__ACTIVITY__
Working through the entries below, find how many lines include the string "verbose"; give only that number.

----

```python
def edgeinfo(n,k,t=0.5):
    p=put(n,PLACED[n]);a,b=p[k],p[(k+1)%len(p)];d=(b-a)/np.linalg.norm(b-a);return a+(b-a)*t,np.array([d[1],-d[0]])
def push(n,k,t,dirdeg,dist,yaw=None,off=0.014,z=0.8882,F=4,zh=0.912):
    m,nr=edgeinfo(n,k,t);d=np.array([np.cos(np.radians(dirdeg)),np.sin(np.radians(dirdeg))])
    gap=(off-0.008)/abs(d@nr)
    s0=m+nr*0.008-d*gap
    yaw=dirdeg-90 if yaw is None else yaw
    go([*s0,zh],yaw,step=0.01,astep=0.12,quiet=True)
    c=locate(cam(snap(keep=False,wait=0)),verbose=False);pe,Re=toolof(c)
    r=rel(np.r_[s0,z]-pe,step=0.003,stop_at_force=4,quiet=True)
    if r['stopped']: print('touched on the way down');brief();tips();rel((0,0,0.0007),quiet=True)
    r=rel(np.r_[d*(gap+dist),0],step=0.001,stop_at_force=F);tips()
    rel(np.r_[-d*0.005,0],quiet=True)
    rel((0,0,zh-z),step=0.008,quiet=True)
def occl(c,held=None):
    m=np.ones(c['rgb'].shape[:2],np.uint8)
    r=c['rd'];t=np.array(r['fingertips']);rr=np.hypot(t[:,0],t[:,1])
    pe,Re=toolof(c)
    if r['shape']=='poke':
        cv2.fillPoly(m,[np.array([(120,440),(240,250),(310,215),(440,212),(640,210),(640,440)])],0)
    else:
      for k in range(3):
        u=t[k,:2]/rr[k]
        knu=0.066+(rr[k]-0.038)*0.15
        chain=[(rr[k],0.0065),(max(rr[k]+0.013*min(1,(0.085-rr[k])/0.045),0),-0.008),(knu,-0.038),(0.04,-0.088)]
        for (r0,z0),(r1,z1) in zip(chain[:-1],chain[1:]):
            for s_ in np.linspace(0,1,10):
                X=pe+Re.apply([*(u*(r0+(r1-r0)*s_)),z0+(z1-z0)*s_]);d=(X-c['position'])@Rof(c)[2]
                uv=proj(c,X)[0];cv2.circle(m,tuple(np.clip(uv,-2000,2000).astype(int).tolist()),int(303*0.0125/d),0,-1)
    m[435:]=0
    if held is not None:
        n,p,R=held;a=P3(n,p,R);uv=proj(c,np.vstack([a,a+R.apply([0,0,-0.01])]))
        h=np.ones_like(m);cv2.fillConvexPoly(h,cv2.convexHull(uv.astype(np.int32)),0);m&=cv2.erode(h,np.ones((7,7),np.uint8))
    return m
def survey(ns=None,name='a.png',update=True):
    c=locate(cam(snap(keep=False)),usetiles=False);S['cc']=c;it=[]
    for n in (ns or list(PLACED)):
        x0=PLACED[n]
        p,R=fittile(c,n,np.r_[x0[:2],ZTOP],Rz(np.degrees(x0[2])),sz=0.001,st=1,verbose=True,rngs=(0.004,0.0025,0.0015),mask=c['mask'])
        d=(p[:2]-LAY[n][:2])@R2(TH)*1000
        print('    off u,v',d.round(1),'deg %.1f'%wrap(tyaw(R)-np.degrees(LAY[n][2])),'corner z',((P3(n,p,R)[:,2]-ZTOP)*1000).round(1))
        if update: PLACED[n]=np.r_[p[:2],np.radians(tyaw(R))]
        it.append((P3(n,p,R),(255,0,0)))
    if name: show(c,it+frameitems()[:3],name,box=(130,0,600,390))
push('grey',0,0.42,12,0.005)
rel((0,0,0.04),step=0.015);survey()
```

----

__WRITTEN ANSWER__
2